Since the 2009 Self-Rule Act, Greenland has exercised extensive control over domestic affairs, including education, health, fisheries, and natural resources. While Denmark retains authority over defence and foreign policy, Greenlandic leaders have consistently pushed for greater international recognition and autonomy. Surveys conducted over the past decade show strong support among Greenlanders for eventual independence, even as they acknowledge the economic and institutional challenges involved. Crucially, those same surveys show little appetite for becoming part of the United States.

This matters because global narratives often erase Greenlandic political will in favour of great-power logic. U.S. interest is typically framed in terms of Arctic security, missile defence, rare earth minerals, and strategic positioning between North America, Europe, and Russia. These interests are real. The U.S. military has maintained a presence at Pituffik Space Base (formerly Thule Air Base) since the Cold War, and climate change is opening Arctic Sea routes and resource access that will reshape global trade and security calculations.

But reducing Greenland to a military or economic asset ignores an equally important transformation: Greenland is also becoming a frontline political actor in climate diplomacy.

Nowhere on Earth is climate change more visible or more consequential than on the Greenland Ice Sheet. Accelerated melting is not only reshaping local ecosystems and infrastructure but also contributing measurably to global sea-level rise. Greenland’s experience is therefore not abstract or ideological; it is empirical, immediate, and globally relevant. This positions Greenland as a credible moral and scientific voice in international climate discussions, particularly on adaptation, loss and damage, and the lived consequences of warming.

In recent years, Greenlandic officials have increasingly engaged with international forums, research institutions, and Arctic governance bodies. Their messaging is consistent: climate policy is not separate from sovereignty. Decisions about mining, infrastructure, and foreign partnerships are inseparable from the question of who decides Greenland’s future and for whose benefit.

This is where the U.S. acquisition narrative becomes problematic. Ownership language clashes directly with contemporary international norms around Indigenous rights and self-determination, as articulated in instruments such as the UN Declaration on the Rights of Indigenous Peoples. Greenland’s Inuit population is not a stakeholder to be consulted after strategic decisions are made; they are the political community to whom legitimacy ultimately belongs. They are a small but distinct indigenous majority comprising 88-90 percent of the overall 56,500 population.

There is also a strategic miscalculation in ignoring this reality. In the 21st century, influence in the Arctic will depend less on territorial control and more on legitimacy, partnerships, and governance credibility.
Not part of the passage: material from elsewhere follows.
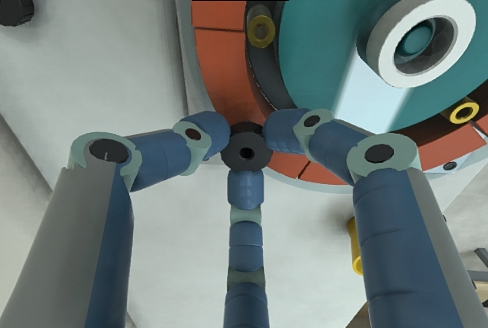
Countries that treat Arctic communities as partners rather than prizes are better positioned to shape outcomes on security, climate cooperation, and sustainable development.

For the United States, this suggests a different path, one already partially underway but overshadowed by acquisition rhetoric. Supporting Greenlandic capacity-building, respecting its democratic institutions, and engaging transparently with its elected leaders would strengthen U.S. influence far more effectively than any symbolic discussion of ownership. It would also align U.S. Arctic policy with its stated commitments to democratic values and Indigenous rights.
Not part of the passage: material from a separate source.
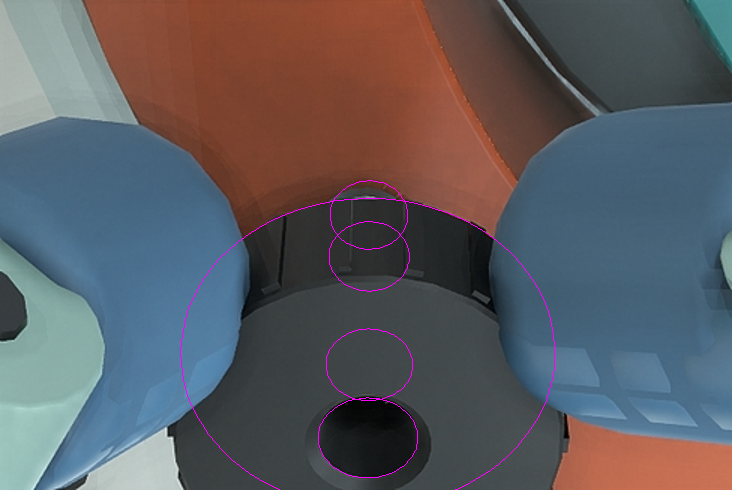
For the international community, Greenland’s situation raises a broader question: how many territories in a warming world will be viewed primarily through the lens of strategic competition, rather than human governance? As climate change redraws the map, physically and politically, the voices of those who live on the frontlines will increasingly matter.

Greenland is already speaking. The question is whether global powers are willing to listen. In the end, the most important development in Greenland is not who wants to own it, but who gets to decide its future. That decision, by law and by principle, belongs to Greenlanders themselves.